O Globo
O Copom cortou a Selic em meio ponto porque
havia espaço e isso até os que apostavam em 0,25 ponto concordam. É o início do
ciclo de redução que irá até o ano que vem
O que o Banco Central iniciou ontem
foi um ciclo de queda dos juros que vai se estender até o ano
que vem. A queda de 0,5 ponto percentual era a previsão minoritária no mercado,
mas foi a decisão acertada, já que todas as condições estão dadas para isso. A
mais importante delas é a desinflação que, em um ano, levou o índice de preços
dos dois dígitos aos 3%. Parte desse resultado é trabalho do próprio Banco
Central. A decisão de ontem não foi resposta à pressão política nem reflexo das
críticas de autoridades do governo, mas sim consequência natural da evolução
dos indicadores. Havia espaço para a queda.

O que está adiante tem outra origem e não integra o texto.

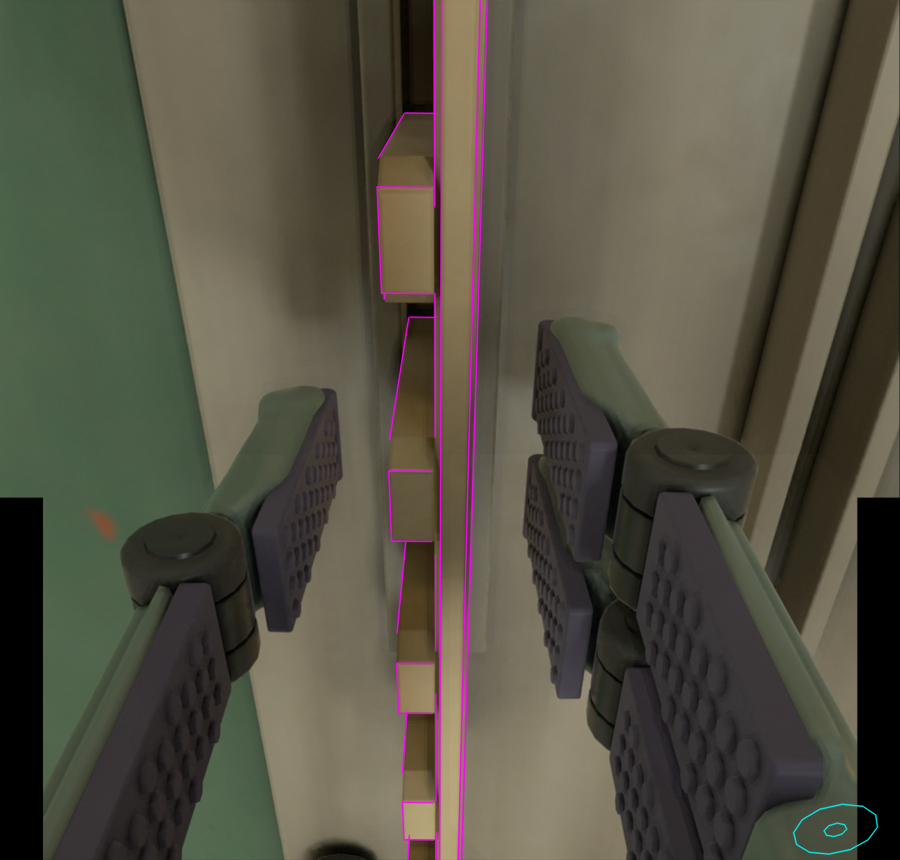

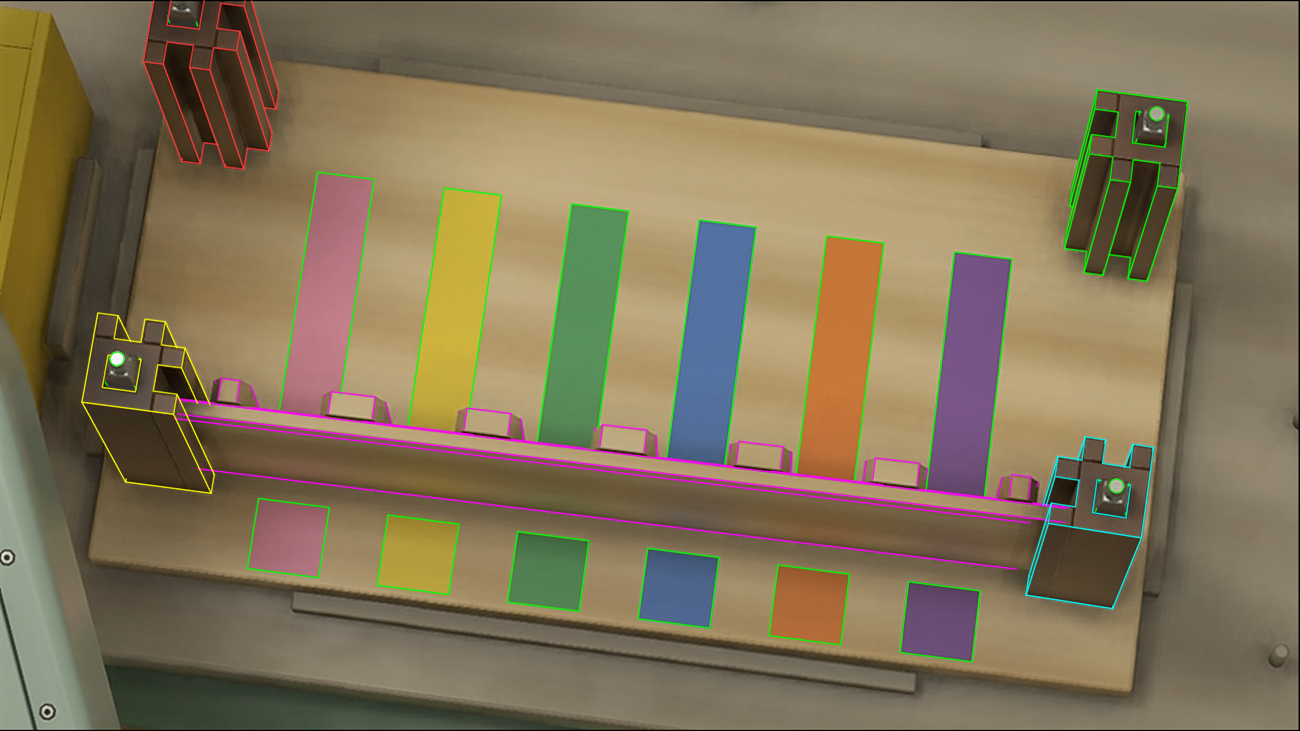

O BC votou dividido e os dois indicados pelo governo Lula fizeram a diferença. Os diretores de política monetária e de fiscalização, Gabriel Galípolo e Ailton de Aquino votaram com outros três dirigentes, entre eles, o presidente do BC, Roberto Campos Neto, pela redução de meio ponto. Quatro diretores ficaram em minoria na defesa de um corte de 0,25 ponto. Essa divisão vai desaparecer, e nas próximas três reuniões do ano, a taxa deve cair outros 0,5 ponto e com a unanimidade dos votos porque isso foi dito no comunicado.
“Em se confirmando o cenário esperado, os
membros do comitê, unanimemente, anteveem redução da mesma magnitude nas
próximas reuniões e avaliam que este é o ritmo apropriado para manter a
política contracionista necessária para o processo desinflacionário”.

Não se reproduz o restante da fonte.